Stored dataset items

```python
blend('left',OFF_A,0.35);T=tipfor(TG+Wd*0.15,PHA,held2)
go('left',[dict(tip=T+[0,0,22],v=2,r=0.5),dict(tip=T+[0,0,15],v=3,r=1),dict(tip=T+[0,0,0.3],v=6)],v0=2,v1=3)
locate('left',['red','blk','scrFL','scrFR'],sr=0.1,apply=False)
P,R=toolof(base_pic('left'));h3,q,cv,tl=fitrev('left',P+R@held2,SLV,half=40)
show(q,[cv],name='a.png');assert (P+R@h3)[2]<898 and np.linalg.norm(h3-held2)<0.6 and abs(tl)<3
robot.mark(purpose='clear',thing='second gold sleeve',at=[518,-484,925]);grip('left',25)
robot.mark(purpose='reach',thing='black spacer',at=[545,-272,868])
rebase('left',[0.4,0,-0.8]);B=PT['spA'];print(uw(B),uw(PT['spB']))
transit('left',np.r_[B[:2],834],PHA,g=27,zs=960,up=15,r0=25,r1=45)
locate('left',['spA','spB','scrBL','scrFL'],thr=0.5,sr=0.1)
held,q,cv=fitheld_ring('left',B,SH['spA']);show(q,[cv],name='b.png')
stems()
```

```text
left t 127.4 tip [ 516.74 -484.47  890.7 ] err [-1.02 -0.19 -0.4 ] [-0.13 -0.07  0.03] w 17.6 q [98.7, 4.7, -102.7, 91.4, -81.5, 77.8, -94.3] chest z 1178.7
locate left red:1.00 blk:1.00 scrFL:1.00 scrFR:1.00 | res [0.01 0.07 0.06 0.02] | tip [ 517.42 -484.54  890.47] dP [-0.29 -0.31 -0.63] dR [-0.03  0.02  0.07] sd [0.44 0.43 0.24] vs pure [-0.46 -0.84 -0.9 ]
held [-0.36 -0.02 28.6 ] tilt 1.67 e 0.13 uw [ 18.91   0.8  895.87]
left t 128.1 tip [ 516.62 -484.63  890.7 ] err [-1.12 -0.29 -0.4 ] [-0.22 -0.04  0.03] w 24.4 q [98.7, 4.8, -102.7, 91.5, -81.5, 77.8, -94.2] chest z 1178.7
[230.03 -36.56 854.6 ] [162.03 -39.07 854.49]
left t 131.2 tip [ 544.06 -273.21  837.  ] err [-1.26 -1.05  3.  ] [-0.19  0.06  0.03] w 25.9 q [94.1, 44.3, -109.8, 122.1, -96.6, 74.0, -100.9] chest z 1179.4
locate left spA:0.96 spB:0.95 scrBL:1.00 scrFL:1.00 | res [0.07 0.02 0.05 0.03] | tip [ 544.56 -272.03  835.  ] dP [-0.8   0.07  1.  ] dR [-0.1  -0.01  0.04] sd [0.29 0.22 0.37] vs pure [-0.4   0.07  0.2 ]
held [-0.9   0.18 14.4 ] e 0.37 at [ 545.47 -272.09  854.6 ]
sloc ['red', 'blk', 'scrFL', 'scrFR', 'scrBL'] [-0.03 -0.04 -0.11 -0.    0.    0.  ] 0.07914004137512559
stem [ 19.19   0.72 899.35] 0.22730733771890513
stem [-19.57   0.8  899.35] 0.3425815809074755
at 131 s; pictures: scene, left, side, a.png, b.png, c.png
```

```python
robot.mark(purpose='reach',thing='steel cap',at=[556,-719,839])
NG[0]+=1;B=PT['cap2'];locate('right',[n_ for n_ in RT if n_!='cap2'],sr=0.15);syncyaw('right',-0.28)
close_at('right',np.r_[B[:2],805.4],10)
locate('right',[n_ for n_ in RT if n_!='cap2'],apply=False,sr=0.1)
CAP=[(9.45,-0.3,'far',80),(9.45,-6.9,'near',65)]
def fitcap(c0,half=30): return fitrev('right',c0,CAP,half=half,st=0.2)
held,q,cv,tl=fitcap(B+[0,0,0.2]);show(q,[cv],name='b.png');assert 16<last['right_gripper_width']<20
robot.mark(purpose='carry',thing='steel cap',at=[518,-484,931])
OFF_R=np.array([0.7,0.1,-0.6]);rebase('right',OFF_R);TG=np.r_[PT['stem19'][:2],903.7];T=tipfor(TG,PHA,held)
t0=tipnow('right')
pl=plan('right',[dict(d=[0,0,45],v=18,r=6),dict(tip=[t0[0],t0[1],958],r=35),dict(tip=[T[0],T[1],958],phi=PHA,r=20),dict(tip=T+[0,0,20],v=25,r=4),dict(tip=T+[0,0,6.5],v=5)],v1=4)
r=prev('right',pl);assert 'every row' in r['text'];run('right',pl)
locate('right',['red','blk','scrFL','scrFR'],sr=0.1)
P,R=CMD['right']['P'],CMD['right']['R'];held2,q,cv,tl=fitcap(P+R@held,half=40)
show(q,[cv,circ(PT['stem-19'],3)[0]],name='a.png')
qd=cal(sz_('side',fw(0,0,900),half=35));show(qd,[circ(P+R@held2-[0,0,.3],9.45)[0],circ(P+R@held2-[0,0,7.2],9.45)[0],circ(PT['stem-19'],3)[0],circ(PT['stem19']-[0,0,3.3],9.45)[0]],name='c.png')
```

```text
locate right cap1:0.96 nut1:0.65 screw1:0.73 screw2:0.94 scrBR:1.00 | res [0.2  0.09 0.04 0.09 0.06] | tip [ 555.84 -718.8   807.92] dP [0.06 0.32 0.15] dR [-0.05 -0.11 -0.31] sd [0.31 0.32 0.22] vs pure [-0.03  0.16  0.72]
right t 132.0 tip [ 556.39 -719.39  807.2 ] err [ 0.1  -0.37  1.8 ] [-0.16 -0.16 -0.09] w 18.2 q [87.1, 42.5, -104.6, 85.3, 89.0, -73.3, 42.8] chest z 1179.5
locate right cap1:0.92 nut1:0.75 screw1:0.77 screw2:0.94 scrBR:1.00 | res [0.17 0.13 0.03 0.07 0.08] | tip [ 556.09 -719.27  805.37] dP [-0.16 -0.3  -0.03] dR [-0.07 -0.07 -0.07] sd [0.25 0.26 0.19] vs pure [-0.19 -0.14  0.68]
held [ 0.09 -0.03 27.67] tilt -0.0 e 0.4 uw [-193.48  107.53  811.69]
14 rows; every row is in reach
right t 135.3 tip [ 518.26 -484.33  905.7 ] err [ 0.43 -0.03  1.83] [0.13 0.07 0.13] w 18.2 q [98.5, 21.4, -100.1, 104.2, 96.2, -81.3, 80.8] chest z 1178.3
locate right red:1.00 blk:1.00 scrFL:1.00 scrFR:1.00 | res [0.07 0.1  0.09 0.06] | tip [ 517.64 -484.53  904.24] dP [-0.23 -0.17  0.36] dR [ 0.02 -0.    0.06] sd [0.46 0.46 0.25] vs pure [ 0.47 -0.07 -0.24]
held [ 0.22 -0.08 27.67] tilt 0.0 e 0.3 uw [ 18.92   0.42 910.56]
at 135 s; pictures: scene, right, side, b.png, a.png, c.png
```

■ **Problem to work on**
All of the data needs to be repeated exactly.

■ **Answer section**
```python
blend('left',OFF_A,0.35);T=tipfor(TG+Wd*0.15,PHA,held2)
go('left',[dict(tip=T+[0,0,22],v=2,r=0.5),dict(tip=T+[0,0,15],v=3,r=1),dict(tip=T+[0,0,0.3],v=6)],v0=2,v1=3)
locate('left',['red','blk','scrFL','scrFR'],sr=0.1,apply=False)
P,R=toolof(base_pic('left'));h3,q,cv,tl=fitrev('left',P+R@held2,SLV,half=40)
show(q,[cv],name='a.png');assert (P+R@h3)[2]<898 and np.linalg.norm(h3-held2)<0.6 and abs(tl)<3
robot.mark(purpose='clear',thing='second gold sleeve',at=[518,-484,925]);grip('left',25)
robot.mark(purpose='reach',thing='black spacer',at=[545,-272,868])
rebase('left',[0.4,0,-0.8]);B=PT['spA'];print(uw(B),uw(PT['spB']))
transit('left',np.r_[B[:2],834],PHA,g=27,zs=960,up=15,r0=25,r1=45)
locate('left',['spA','spB','scrBL','scrFL'],thr=0.5,sr=0.1)
held,q,cv=fitheld_ring('left',B,SH['spA']);show(q,[cv],name='b.png')
stems()
```

```text
left t 127.4 tip [ 516.74 -484.47  890.7 ] err [-1.02 -0.19 -0.4 ] [-0.13 -0.07  0.03] w 17.6 q [98.7, 4.7, -102.7, 91.4, -81.5, 77.8, -94.3] chest z 1178.7
locate left red:1.00 blk:1.00 scrFL:1.00 scrFR:1.00 | res [0.01 0.07 0.06 0.02] | tip [ 517.42 -484.54  890.47] dP [-0.29 -0.31 -0.63] dR [-0.03  0.02  0.07] sd [0.44 0.43 0.24] vs pure [-0.46 -0.84 -0.9 ]
held [-0.36 -0.02 28.6 ] tilt 1.67 e 0.13 uw [ 18.91   0.8  895.87]
left t 128.1 tip [ 516.62 -484.63  890.7 ] err [-1.12 -0.29 -0.4 ] [-0.22 -0.04  0.03] w 24.4 q [98.7, 4.8, -102.7, 91.5, -81.5, 77.8, -94.2] chest z 1178.7
[230.03 -36.56 854.6 ] [162.03 -39.07 854.49]
left t 131.2 tip [ 544.06 -273.21  837.  ] err [-1.26 -1.05  3.  ] [-0.19  0.06  0.03] w 25.9 q [94.1, 44.3, -109.8, 122.1, -96.6, 74.0, -100.9] chest z 1179.4
locate left spA:0.96 spB:0.95 scrBL:1.00 scrFL:1.00 | res [0.07 0.02 0.05 0.03] | tip [ 544.56 -272.03  835.  ] dP [-0.8   0.07  1.  ] dR [-0.1  -0.01  0.04] sd [0.29 0.22 0.37] vs pure [-0.4   0.07  0.2 ]
held [-0.9   0.18 14.4 ] e 0.37 at [ 545.47 -272.09  854.6 ]
sloc ['red', 'blk', 'scrFL', 'scrFR', 'scrBL'] [-0.03 -0.04 -0.11 -0.    0.    0.  ] 0.07914004137512559
stem [ 19.19   0.72 899.35] 0.22730733771890513
stem [-19.57   0.8  899.35] 0.3425815809074755
at 131 s; pictures: scene, left, side, a.png, b.png, c.png
```

```python
robot.mark(purpose='reach',thing='steel cap',at=[556,-719,839])
NG[0]+=1;B=PT['cap2'];locate('right',[n_ for n_ in RT if n_!='cap2'],sr=0.15);syncyaw('right',-0.28)
close_at('right',np.r_[B[:2],805.4],10)
locate('right',[n_ for n_ in RT if n_!='cap2'],apply=False,sr=0.1)
CAP=[(9.45,-0.3,'far',80),(9.45,-6.9,'near',65)]
def fitcap(c0,half=30): return fitrev('right',c0,CAP,half=half,st=0.2)
held,q,cv,tl=fitcap(B+[0,0,0.2]);show(q,[cv],name='b.png');assert 16<last['right_gripper_width']<20
robot.mark(purpose='carry',thing='steel cap',at=[518,-484,931])
OFF_R=np.array([0.7,0.1,-0.6]);rebase('right',OFF_R);TG=np.r_[PT['stem19'][:2],903.7];T=tipfor(TG,PHA,held)
t0=tipnow('right')
pl=plan('right',[dict(d=[0,0,45],v=18,r=6),dict(tip=[t0[0],t0[1],958],r=35),dict(tip=[T[0],T[1],958],phi=PHA,r=20),dict(tip=T+[0,0,20],v=25,r=4),dict(tip=T+[0,0,6.5],v=5)],v1=4)
r=prev('right',pl);assert 'every row' in r['text'];run('right',pl)
locate('right',['red','blk','scrFL','scrFR'],sr=0.1)
P,R=CMD['right']['P'],CMD['right']['R'];held2,q,cv,tl=fitcap(P+R@held,half=40)
show(q,[cv,circ(PT['stem-19'],3)[0]],name='a.png')
qd=cal(sz_('side',fw(0,0,900),half=35));show(qd,[circ(P+R@held2-[0,0,.3],9.45)[0],circ(P+R@held2-[0,0,7.2],9.45)[0],circ(PT['stem-19'],3)[0],circ(PT['stem19']-[0,0,3.3],9.45)[0]],name='c.png')
```

```text
locate right cap1:0.96 nut1:0.65 screw1:0.73 screw2:0.94 scrBR:1.00 | res [0.2  0.09 0.04 0.09 0.06] | tip [ 555.84 -718.8   807.92] dP [0.06 0.32 0.15] dR [-0.05 -0.11 -0.31] sd [0.31 0.32 0.22] vs pure [-0.03  0.16  0.72]
right t 132.0 tip [ 556.39 -719.39  807.2 ] err [ 0.1  -0.37  1.8 ] [-0.16 -0.16 -0.09] w 18.2 q [87.1, 42.5, -104.6, 85.3, 89.0, -73.3, 42.8] chest z 1179.5
locate right cap1:0.92 nut1:0.75 screw1:0.77 screw2:0.94 scrBR:1.00 | res [0.17 0.13 0.03 0.07 0.08] | tip [ 556.09 -719.27  805.37] dP [-0.16 -0.3  -0.03] dR [-0.07 -0.07 -0.07] sd [0.25 0.26 0.19] vs pure [-0.19 -0.14  0.68]
held [ 0.09 -0.03 27.67] tilt -0.0 e 0.4 uw [-193.48  107.53  811.69]
14 rows; every row is in reach
right t 135.3 tip [ 518.26 -484.33  905.7 ] err [ 0.43 -0.03  1.83] [0.13 0.07 0.13] w 18.2 q [98.5, 21.4, -100.1, 104.2, 96.2, -81.3, 80.8] chest z 1178.3
locate right red:1.00 blk:1.00 scrFL:1.00 scrFR:1.00 | res [0.07 0.1  0.09 0.06] | tip [ 517.64 -484.53  904.24] dP [-0.23 -0.17  0.36] dR [ 0.02 -0.    0.06] sd [0.46 0.46 0.25] vs pure [ 0.47 -0.07 -0.24]
held [ 0.22 -0.08 27.67] tilt 0.0 e 0.3 uw [ 18.92   0.42 910.56]
at 135 s; pictures: scene, right, side, b.png, a.png, c.png
```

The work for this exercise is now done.